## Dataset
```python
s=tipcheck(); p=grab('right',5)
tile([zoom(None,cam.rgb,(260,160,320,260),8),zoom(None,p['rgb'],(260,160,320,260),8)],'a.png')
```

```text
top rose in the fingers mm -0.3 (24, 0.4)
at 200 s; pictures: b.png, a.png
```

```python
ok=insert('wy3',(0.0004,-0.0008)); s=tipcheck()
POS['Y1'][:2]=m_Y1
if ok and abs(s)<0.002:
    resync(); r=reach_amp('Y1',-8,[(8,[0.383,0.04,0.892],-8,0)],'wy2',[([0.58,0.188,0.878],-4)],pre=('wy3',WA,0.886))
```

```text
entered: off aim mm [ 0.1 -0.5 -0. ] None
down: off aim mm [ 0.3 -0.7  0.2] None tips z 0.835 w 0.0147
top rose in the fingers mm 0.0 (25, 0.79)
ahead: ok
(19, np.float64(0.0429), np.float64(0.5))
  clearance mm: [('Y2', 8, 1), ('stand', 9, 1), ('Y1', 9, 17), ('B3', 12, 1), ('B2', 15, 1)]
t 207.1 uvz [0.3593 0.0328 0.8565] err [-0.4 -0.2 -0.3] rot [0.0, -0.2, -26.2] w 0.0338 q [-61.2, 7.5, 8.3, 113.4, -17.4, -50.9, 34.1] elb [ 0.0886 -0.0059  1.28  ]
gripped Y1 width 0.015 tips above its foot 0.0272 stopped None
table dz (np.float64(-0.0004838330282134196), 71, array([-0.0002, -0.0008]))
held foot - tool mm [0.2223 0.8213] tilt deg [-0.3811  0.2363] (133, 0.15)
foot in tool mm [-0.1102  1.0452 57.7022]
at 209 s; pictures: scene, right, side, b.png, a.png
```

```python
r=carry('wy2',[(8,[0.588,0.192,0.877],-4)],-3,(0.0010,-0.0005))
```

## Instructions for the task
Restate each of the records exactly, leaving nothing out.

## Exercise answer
```python
s=tipcheck(); p=grab('right',5)
tile([zoom(None,cam.rgb,(260,160,320,260),8),zoom(None,p['rgb'],(260,160,320,260),8)],'a.png')
```

```text
top rose in the fingers mm -0.3 (24, 0.4)
at 200 s; pictures: b.png, a.png
```

```python
ok=insert('wy3',(0.0004,-0.0008)); s=tipcheck()
POS['Y1'][:2]=m_Y1
if ok and abs(s)<0.002:
    resync(); r=reach_amp('Y1',-8,[(8,[0.383,0.04,0.892],-8,0)],'wy2',[([0.58,0.188,0.878],-4)],pre=('wy3',WA,0.886))
```

```text
entered: off aim mm [ 0.1 -0.5 -0. ] None
down: off aim mm [ 0.3 -0.7  0.2] None tips z 0.835 w 0.0147
top rose in the fingers mm 0.0 (25, 0.79)
ahead: ok
(19, np.float64(0.0429), np.float64(0.5))
  clearance mm: [('Y2', 8, 1), ('stand', 9, 1), ('Y1', 9, 17), ('B3', 12, 1), ('B2', 15, 1)]
t 207.1 uvz [0.3593 0.0328 0.8565] err [-0.4 -0.2 -0.3] rot [0.0, -0.2, -26.2] w 0.0338 q [-61.2, 7.5, 8.3, 113.4, -17.4, -50.9, 34.1] elb [ 0.0886 -0.0059  1.28  ]
gripped Y1 width 0.015 tips above its foot 0.0272 stopped None
table dz (np.float64(-0.0004838330282134196), 71, array([-0.0002, -0.0008]))
held foot - tool mm [0.2223 0.8213] tilt deg [-0.3811  0.2363] (133, 0.15)
foot in tool mm [-0.1102  1.0452 57.7022]
at 209 s; pictures: scene, right, side, b.png, a.png
```

```python
r=carry('wy2',[(8,[0.588,0.192,0.877],-4)],-3,(0.0010,-0.0005))
```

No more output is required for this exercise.